Suppose h(x) = f (g(x)) and the graphs of f and g are shown below. Describe the continuity of h at x = 0.
how would you do this if you were given two graphs:
discontinuity at -2,0; point at -1,1; and point at 0,0 (to make a parabola)
then discontinuity at 0,-1; and then continuous points 1,-1; 2,-1, 3,-1....\
G- point at-2,-1; -1,0; discontinuity at 0,1
then point at 2,0; 1,1; 2,0; 3,1; 4,2
h is continuous at x = 0.
h is discontinuous at x = 0 since h(0) is undefined.
h is discontinuous at x = 0 since the limit of h(x) as x approaches 0 does not exist
h is discontinuous at x = 0 since the limit of h(x) as x approaches 0 does not equal 0
Hard to tell which branch of the functions are defined at the discontinuity. That is, where is the solid dot, and where is the open circle?

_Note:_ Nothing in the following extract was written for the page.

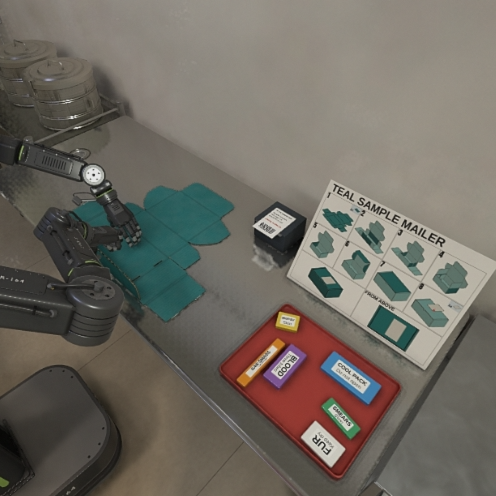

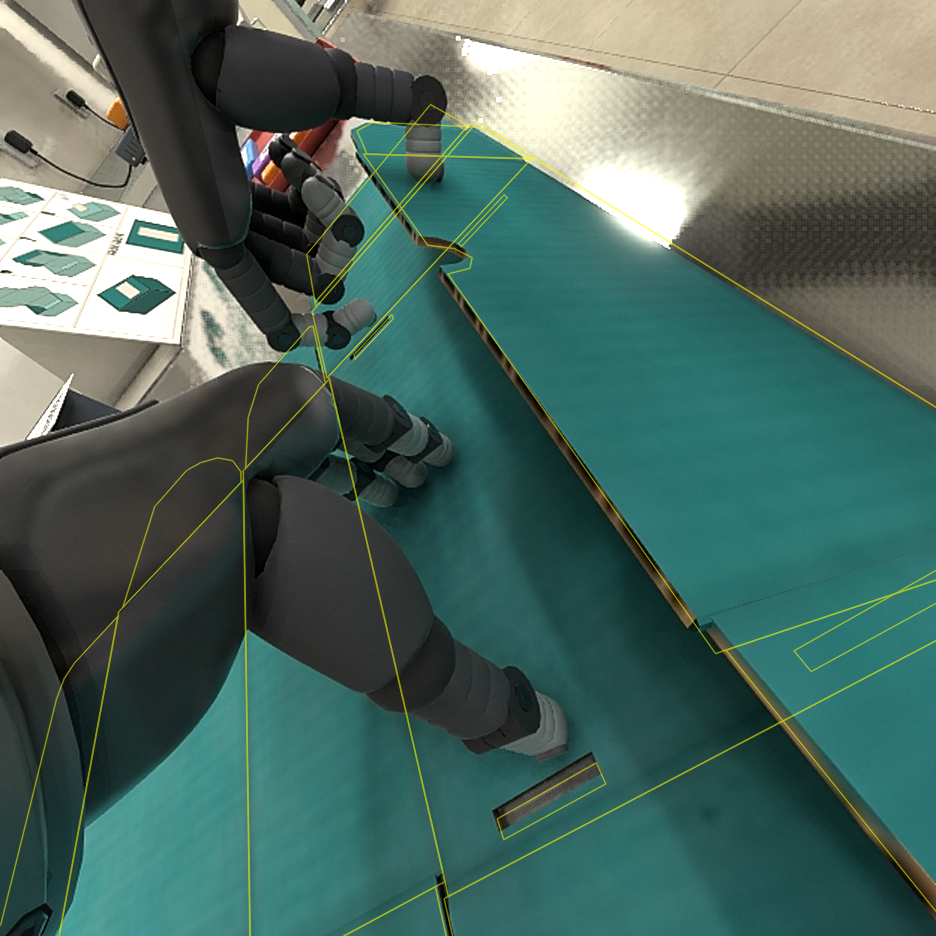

g(0) is hard to figure, since "discontinuity at 0,1" doesn't give a clear picture. Also, you have (2,0) twice in the list of g's values.
To determine the continuity of h at x = 0 based on the given graphs of f and g, we need to consider two things: the values of f(g(x)) as x approaches 0 and the existence of h(0).

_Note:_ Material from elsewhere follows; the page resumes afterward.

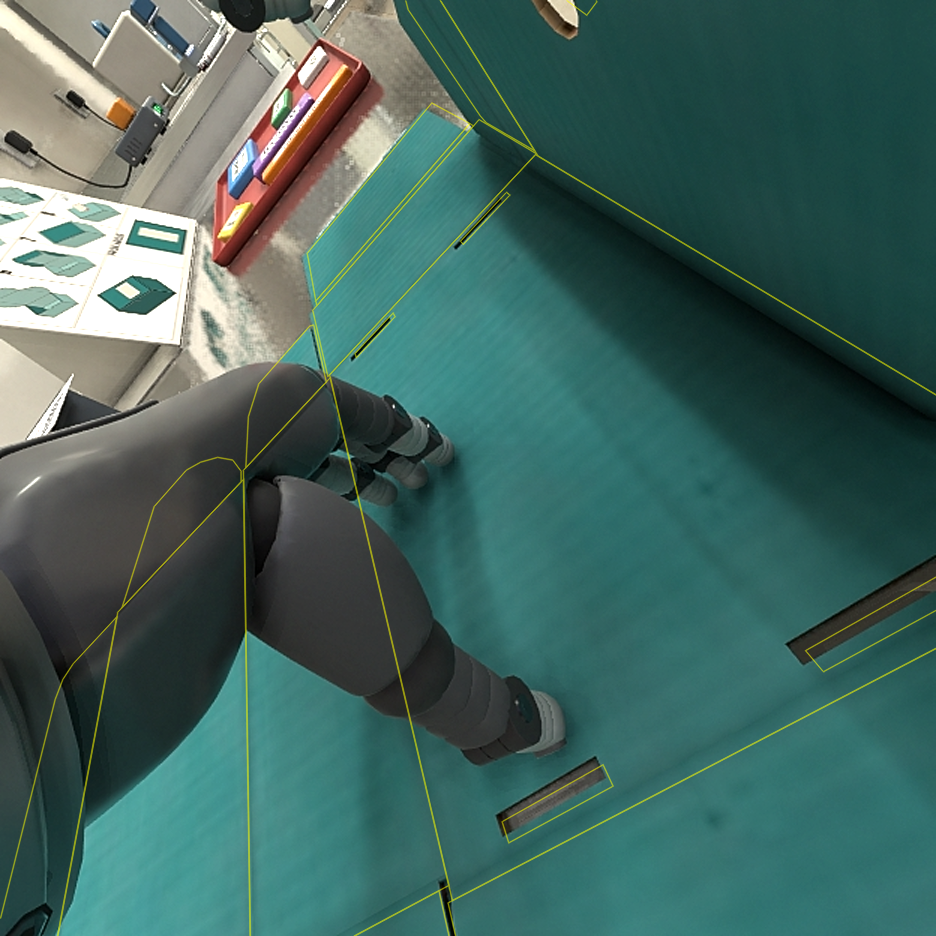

First, let's evaluate f(g(x)) as x approaches 0. Looking at the graph of f, we see that f(g(0)) would be undefined since g(0) is at a point of discontinuity for f. Therefore, we can conclude that h is discontinuous at x = 0 because h(0) is undefined.
Alternatively, we can also consider the limit of h(x) as x approaches 0. To find the limit, we need to evaluate f(g(x)) as x approaches 0 from both the left and the right sides. From the given information, we can see that the values of g(x) approach 0 as x approaches 0 from either side. However, the corresponding values of f(g(x)) do not approach a defined value or they do not approach each other. Therefore, the limit of h(x) as x approaches 0 does not exist. Hence, h is discontinuous at x = 0.
In summary, based on the given graphs, we can conclude that h is discontinuous at x = 0 because h(0) is undefined and the limit of h(x) as x approaches 0 does not exist.